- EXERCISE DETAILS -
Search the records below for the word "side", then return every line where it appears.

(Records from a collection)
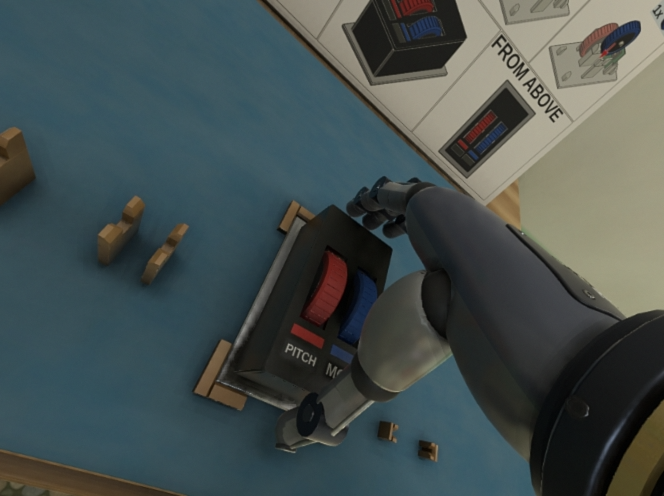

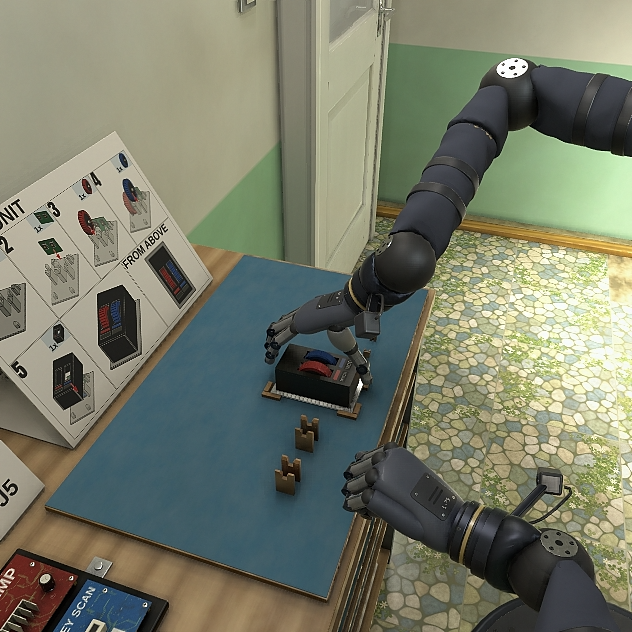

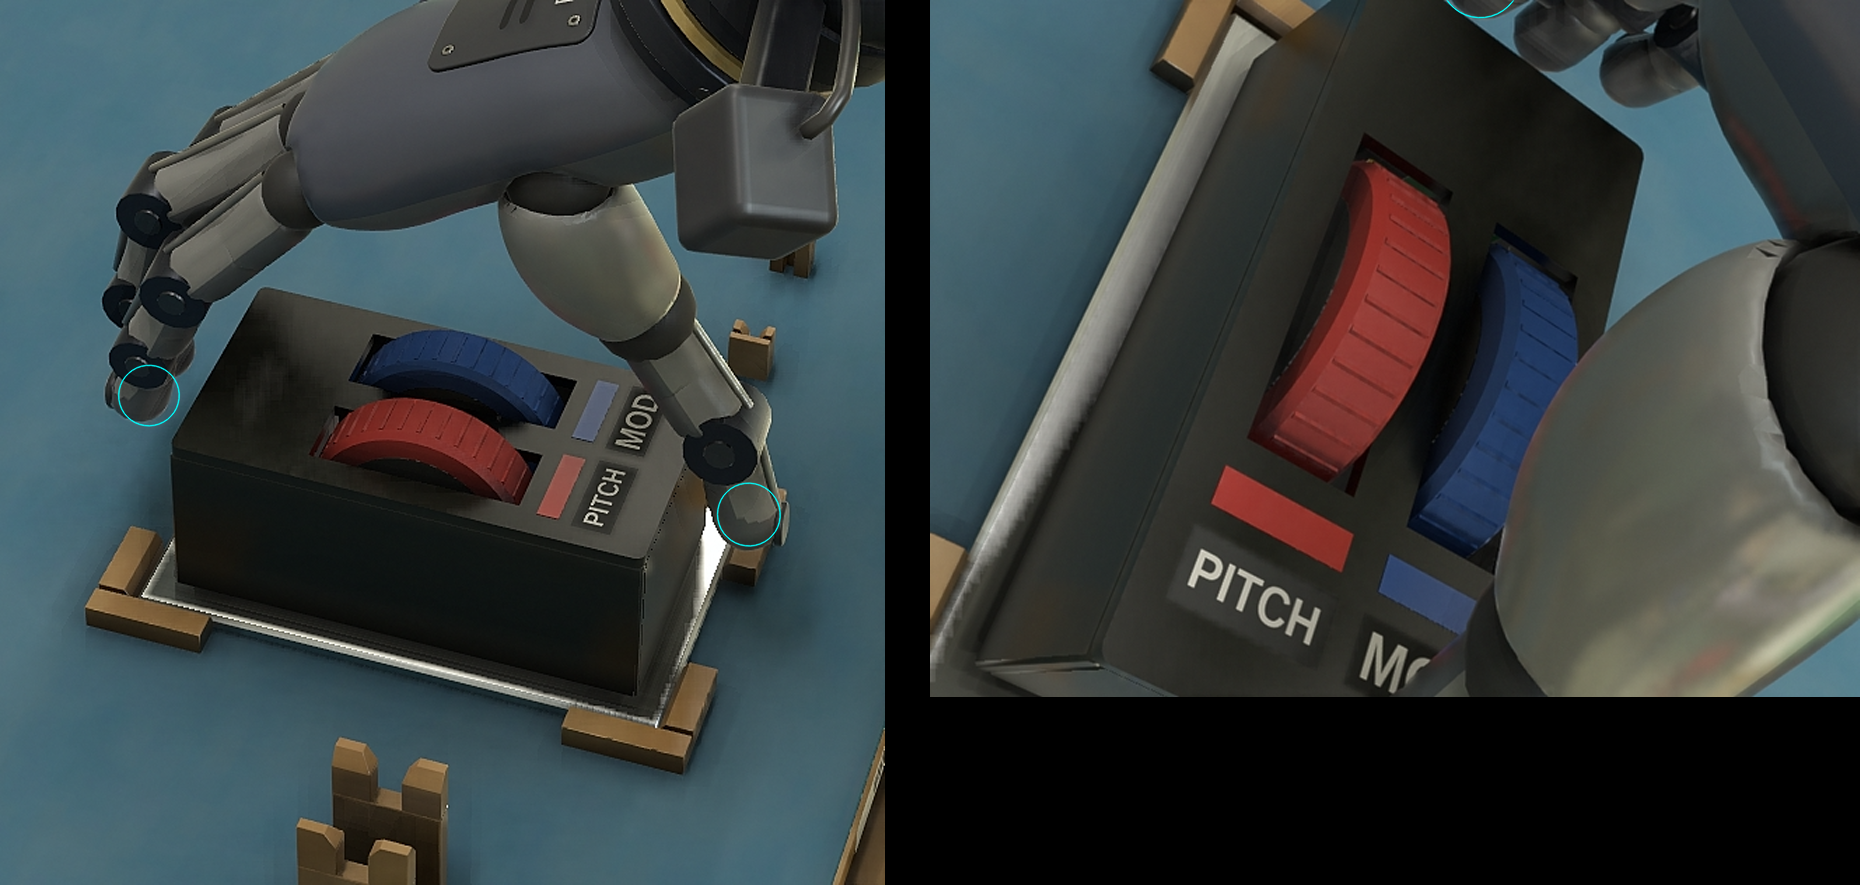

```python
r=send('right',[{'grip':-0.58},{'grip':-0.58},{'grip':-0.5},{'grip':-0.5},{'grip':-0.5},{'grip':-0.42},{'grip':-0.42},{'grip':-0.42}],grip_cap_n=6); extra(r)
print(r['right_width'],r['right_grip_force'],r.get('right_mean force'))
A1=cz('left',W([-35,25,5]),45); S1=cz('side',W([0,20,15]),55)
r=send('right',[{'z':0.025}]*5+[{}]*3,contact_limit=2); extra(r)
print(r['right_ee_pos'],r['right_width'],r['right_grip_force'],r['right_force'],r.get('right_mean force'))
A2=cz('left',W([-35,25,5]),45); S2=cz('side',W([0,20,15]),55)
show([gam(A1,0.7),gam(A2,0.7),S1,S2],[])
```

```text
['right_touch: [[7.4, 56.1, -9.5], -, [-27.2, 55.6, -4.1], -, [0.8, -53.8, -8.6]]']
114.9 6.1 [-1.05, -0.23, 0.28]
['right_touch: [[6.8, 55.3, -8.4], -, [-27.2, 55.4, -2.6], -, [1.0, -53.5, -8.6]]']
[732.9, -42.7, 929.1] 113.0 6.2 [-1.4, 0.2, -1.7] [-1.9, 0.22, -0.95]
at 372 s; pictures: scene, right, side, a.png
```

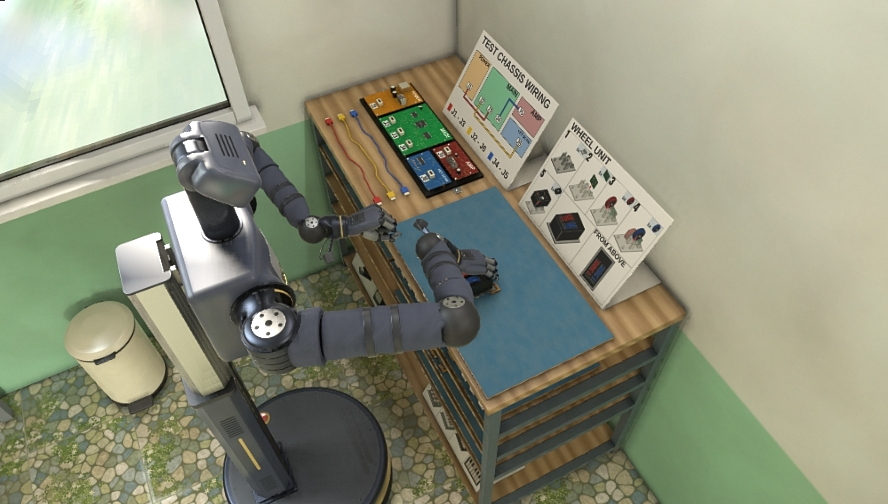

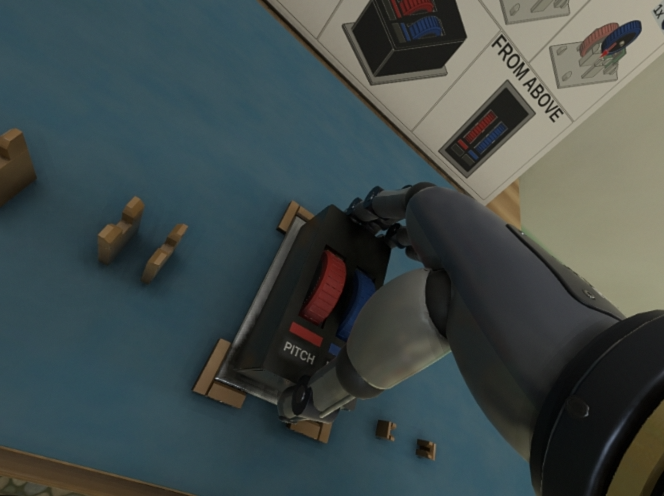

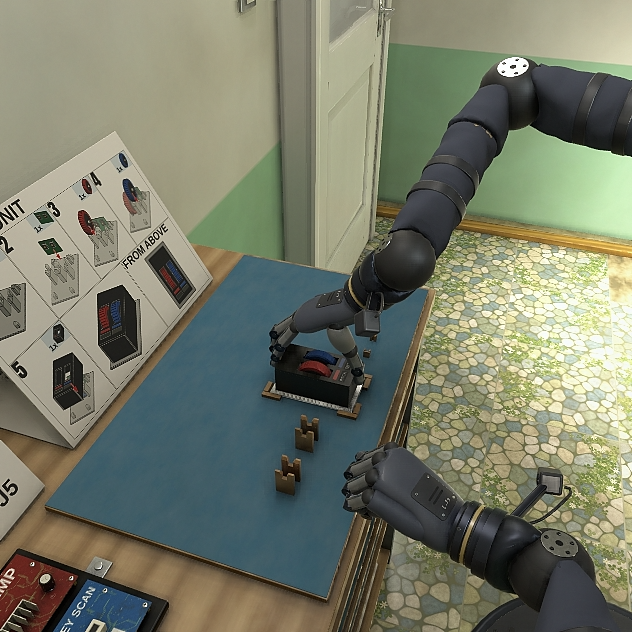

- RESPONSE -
A1=cz('left',W([-35,25,5]),45); S1=cz('side',W([0,20,15]),55)
A2=cz('left',W([-35,25,5]),45); S2=cz('side',W([0,20,15]),55)
at 372 s; pictures: scene, right, side, a.png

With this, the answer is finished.